Creating a Hampi in Mysuru
Editorial

Creating a Hampi in Mysuru

March 8, 2019

The pace of life and ways of residents in urban spaces across the country seem to have left the senior citizens stranded and dazed. The gen next has neither the frame of mind nor time to bestow attention to their elderly, euphemistic identity of the oldies. The scenario of that change that is hard to miss in Mysuru itself triggers myriad thoughts about preserving the city’s time-honoured, but-now-fractured image as a heritage city alongside the world famous Hampi, which is in ruins, with the difference that the city’s exalted image is resting in the pages of its history, with its relics, particularly, the modest dwellings in an ambience of tranquillity, all gone for now. Mercifully, the old names of the few such regions across the city such as Sunnadakeri, Halladakeri, Ravabeedi, Bandikeri, Ittigegud, Nanjumalige, Doddapete and so on still linger in the fraternity of Mysuru’s old-timers. These hallmarks of Mysuru of yesteryears are sure to vanish without trace and may not find a place in the pages of the city’s chronicles, unlike the mention of the glory of Vijayanagar Kingdom, which sounds like fiction.

 But for the enduring quality of construction that has stood the vagaries of nature over several centuries, hundreds of temples that are places of worship even to this day, they also would have faced the fate of Hampi ruins, which are speechless testimony to the refinement that the land’s people of long past brought to bear. The old charm of Mysuru, however, may not mean anything to the young of our days.
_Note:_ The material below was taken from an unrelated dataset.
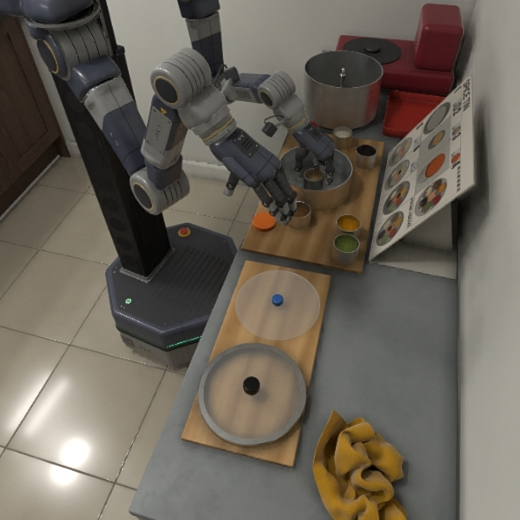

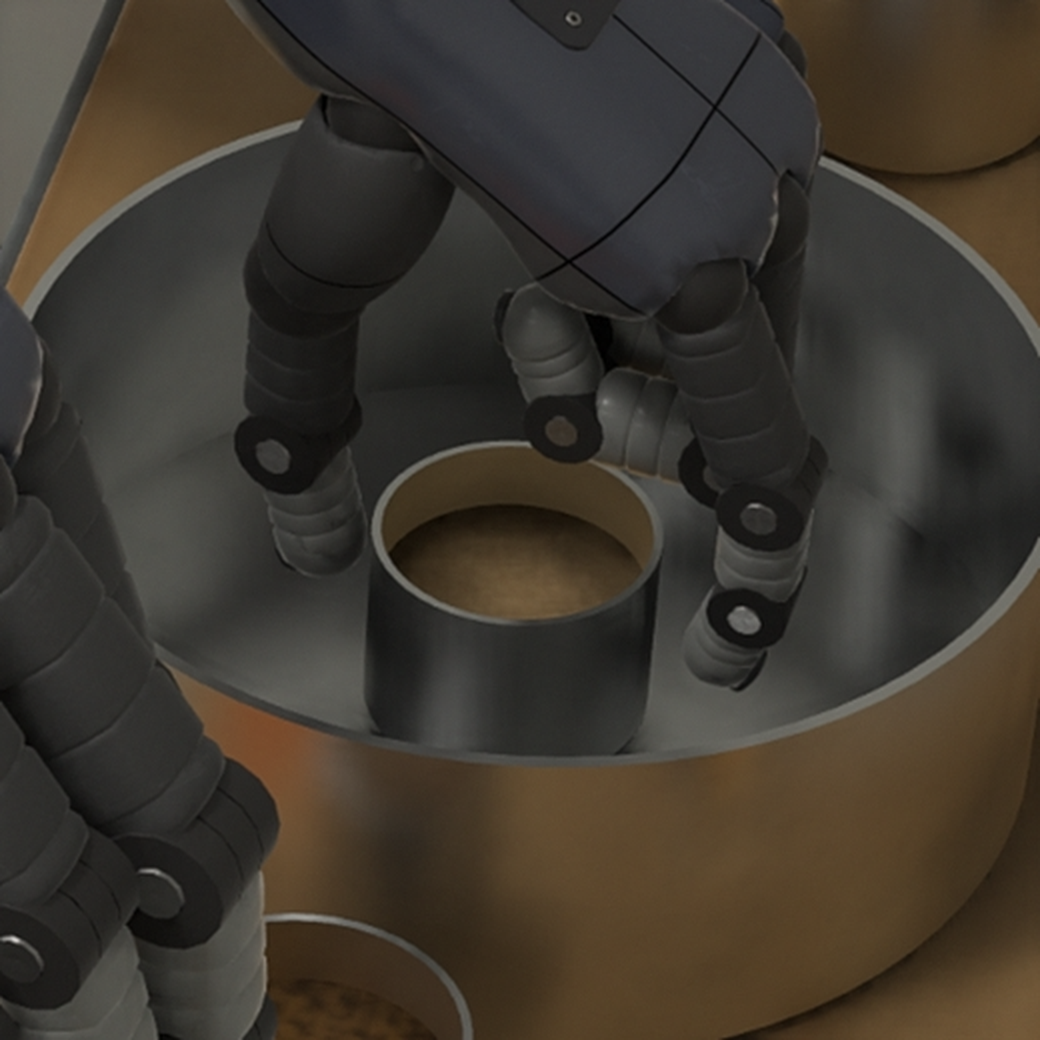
Mysuru has already witnessed the disappearance of edifices that individually and collectively served to define its image, variously described by the literati, notably as the pensioner’s paradise, a description that no longer is valid. Given the current developments of some aged structures crumbling, the city may also not befit its description as a heritage city in foreseeable future. The city’s senior citizens are sure to be ridiculed if they express their desire to sustain its image as they witnessed in their younger days, several decades ago. But, the factors that cause the drastic changes in the city’s skyline seem to be so overwhelming that neither the administration nor the senior citizens can arrest the goings on.
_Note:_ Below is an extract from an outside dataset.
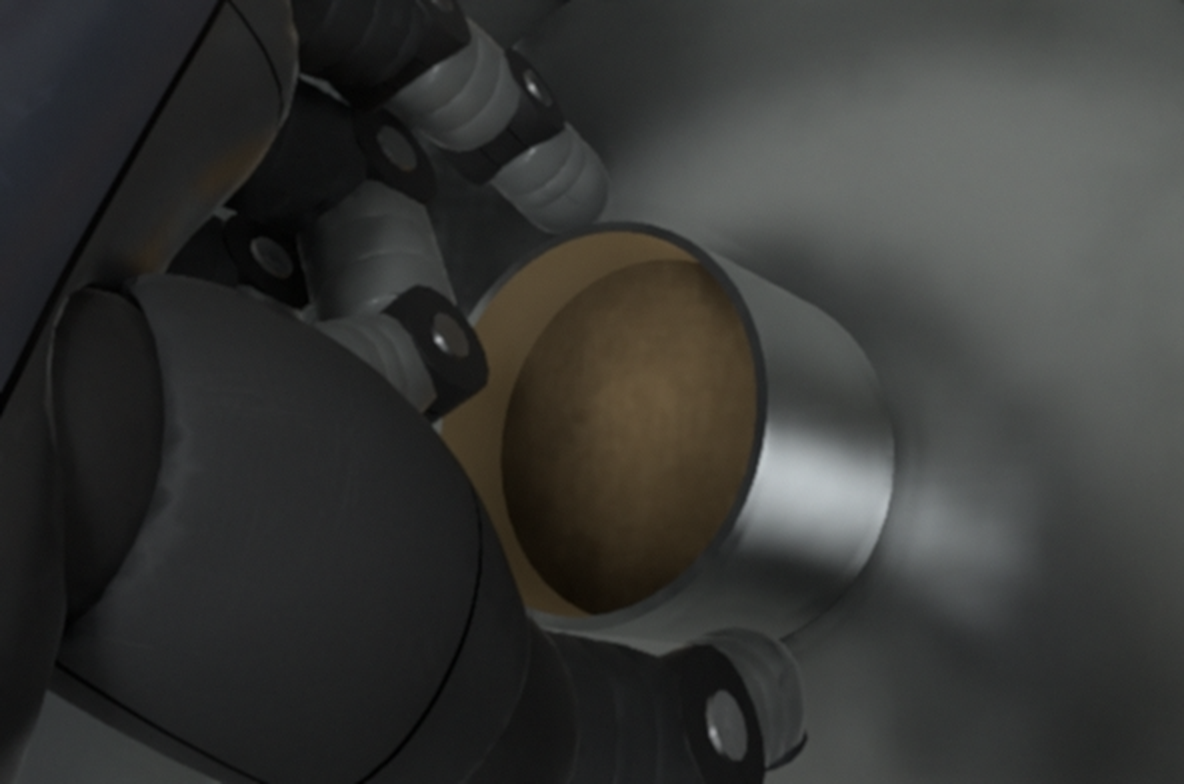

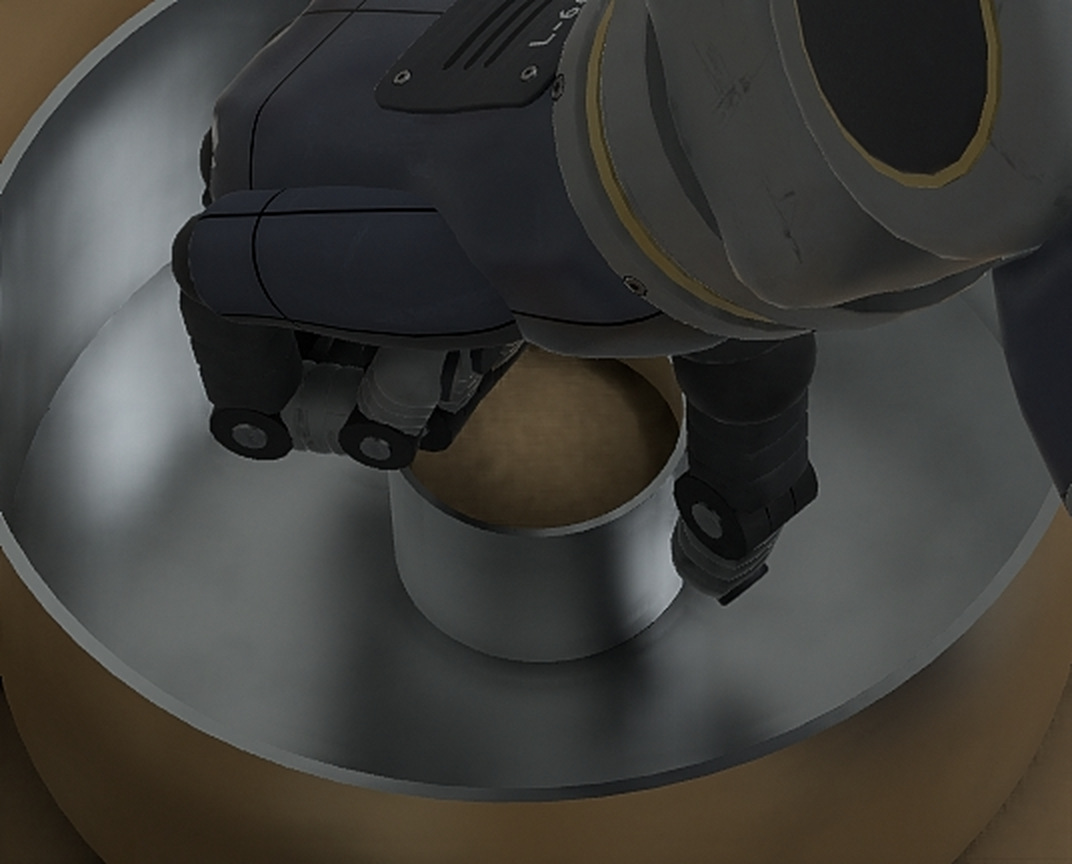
Despite the aforementioned realities of Mysuru’s old features becoming history, one may be permitted to suggest preserving at least some parts of its areas as they existed until about a few decades ago. If done, visitors to the city are sure to savour the richness of culture that defined the ways of life in slow pace. Delaying action on this sensitive project may not help in expediting it for all times ahead.